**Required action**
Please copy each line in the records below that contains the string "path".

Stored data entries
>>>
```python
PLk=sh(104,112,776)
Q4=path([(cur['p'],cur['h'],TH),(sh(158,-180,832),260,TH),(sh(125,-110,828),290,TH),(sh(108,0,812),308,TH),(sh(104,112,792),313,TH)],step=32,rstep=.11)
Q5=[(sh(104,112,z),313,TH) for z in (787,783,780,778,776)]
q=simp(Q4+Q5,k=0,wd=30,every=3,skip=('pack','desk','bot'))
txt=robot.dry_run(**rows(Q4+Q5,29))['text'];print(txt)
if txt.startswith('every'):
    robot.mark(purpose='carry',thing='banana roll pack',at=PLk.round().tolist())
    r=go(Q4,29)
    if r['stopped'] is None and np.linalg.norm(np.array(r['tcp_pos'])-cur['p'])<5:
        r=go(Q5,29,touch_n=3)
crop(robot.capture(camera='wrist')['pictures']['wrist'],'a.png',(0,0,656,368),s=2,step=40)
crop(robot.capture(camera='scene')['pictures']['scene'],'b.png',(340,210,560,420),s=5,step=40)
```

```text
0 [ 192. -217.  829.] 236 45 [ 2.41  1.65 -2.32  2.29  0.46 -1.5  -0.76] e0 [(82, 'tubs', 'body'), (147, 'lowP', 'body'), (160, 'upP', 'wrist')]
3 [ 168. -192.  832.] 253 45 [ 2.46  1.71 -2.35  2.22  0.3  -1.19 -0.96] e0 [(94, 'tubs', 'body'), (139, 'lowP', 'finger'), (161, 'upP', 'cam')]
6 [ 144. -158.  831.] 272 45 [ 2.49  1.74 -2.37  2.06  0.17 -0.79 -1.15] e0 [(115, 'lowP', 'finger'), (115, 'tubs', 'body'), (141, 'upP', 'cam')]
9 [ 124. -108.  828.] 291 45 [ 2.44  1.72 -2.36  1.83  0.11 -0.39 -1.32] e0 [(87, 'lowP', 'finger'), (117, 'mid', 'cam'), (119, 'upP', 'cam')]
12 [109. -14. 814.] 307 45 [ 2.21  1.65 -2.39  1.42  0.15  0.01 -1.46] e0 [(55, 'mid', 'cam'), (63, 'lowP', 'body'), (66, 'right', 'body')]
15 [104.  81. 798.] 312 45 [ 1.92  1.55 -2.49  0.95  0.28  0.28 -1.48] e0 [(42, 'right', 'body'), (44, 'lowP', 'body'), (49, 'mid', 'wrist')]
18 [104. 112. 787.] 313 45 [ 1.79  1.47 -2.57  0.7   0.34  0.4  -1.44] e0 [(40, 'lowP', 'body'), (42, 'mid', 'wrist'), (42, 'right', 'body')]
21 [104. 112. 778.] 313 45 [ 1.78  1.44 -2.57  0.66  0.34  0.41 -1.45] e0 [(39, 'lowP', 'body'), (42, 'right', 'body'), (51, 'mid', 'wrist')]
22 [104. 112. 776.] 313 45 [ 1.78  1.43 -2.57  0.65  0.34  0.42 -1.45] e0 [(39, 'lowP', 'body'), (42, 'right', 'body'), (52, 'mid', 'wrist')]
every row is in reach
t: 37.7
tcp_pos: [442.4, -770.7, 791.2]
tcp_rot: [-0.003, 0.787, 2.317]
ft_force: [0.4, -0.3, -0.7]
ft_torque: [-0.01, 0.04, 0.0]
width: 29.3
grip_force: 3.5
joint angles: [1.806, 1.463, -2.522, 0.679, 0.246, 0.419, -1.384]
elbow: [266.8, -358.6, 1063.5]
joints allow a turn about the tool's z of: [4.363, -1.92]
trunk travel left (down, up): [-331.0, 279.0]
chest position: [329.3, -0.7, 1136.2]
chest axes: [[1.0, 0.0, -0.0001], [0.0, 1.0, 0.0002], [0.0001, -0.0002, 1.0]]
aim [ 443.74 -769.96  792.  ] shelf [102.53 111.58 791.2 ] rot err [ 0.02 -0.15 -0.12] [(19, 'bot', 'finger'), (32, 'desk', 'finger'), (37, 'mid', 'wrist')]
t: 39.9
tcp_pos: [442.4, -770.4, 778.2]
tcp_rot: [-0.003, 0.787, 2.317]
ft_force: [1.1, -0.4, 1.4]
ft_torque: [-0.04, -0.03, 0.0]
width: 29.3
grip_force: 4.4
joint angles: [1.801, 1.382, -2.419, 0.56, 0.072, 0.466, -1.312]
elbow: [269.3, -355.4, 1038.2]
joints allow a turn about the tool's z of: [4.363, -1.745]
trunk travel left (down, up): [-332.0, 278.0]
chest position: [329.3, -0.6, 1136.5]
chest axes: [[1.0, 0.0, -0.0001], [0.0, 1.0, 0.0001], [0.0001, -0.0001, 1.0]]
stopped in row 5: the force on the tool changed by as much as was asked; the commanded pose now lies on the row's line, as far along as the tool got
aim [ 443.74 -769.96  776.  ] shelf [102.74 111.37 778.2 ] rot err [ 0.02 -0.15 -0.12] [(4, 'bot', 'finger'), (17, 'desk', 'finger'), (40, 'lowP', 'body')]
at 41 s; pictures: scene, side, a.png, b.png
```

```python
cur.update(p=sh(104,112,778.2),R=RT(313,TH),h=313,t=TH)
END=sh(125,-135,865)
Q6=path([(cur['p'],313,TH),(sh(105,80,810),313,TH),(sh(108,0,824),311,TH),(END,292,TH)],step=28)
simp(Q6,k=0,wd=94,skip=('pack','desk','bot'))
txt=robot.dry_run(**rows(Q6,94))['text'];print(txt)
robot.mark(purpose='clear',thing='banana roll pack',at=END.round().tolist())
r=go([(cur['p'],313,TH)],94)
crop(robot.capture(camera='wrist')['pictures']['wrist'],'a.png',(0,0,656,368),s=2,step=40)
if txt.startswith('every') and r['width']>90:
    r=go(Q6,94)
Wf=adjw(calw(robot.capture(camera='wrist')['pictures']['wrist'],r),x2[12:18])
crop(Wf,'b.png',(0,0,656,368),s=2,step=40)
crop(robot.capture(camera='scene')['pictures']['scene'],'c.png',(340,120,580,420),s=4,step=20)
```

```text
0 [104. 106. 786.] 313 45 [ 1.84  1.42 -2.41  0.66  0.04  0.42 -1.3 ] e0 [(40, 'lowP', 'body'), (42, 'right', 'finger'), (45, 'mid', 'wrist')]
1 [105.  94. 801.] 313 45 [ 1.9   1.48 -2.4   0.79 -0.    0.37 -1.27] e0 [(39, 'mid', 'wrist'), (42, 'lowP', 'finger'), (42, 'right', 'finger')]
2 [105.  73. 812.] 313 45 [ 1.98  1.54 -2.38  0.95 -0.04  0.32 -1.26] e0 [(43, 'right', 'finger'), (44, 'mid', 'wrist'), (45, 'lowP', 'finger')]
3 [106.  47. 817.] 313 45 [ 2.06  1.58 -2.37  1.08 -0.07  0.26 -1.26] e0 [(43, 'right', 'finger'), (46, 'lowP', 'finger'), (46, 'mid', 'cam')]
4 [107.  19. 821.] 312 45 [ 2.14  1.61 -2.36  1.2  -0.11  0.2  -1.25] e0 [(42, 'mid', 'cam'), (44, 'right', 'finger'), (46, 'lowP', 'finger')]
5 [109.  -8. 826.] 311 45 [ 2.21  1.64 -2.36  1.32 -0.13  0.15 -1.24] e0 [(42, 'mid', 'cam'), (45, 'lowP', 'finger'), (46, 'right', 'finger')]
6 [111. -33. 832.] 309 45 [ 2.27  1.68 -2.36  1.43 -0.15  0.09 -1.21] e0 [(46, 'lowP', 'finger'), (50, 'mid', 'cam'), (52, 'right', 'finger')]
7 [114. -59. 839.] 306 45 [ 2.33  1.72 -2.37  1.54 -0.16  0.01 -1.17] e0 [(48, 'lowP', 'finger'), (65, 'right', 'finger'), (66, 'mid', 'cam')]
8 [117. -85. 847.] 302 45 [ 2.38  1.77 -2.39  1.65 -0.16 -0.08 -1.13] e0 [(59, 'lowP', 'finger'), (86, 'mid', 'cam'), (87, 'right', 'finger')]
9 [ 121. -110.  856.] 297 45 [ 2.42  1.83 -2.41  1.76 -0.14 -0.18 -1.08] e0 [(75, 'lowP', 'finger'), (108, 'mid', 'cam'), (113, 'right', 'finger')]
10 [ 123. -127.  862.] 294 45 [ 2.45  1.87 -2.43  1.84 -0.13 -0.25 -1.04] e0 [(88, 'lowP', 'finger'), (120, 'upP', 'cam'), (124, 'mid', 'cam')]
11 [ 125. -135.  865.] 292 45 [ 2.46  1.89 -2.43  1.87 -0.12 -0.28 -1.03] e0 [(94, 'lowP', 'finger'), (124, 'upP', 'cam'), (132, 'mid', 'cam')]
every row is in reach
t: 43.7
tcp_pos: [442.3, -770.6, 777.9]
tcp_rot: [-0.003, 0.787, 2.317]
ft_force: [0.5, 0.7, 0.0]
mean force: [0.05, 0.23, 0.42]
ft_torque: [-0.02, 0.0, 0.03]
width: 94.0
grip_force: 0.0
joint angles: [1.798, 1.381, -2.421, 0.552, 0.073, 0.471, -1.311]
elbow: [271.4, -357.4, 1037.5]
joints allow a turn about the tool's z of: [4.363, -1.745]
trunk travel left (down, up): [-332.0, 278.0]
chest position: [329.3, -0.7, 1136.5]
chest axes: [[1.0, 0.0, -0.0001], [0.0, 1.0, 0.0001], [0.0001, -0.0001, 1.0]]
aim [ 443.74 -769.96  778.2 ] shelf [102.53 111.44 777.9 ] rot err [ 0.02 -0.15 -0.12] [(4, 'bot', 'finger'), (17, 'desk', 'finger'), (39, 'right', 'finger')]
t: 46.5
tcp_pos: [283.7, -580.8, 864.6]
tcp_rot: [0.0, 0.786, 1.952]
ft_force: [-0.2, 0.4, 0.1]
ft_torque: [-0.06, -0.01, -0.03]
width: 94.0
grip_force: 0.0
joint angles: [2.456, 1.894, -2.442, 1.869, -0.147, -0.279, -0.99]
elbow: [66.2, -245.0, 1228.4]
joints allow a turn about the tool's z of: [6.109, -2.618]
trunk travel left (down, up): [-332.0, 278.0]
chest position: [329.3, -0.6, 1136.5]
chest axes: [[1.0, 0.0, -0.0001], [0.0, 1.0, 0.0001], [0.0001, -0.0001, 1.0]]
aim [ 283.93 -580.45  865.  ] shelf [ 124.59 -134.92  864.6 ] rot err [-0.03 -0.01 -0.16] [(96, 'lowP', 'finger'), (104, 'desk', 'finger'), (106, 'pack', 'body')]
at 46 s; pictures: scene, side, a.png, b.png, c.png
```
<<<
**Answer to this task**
Q4=path([(cur['p'],cur['h'],TH),(sh(158,-180,832),260,TH),(sh(125,-110,828),290,TH),(sh(108,0,812),308,TH),(sh(104,112,792),313,TH)],step=32,rstep=.11)
Q6=path([(cur['p'],313,TH),(sh(105,80,810),313,TH),(sh(108,0,824),311,TH),(END,292,TH)],step=28)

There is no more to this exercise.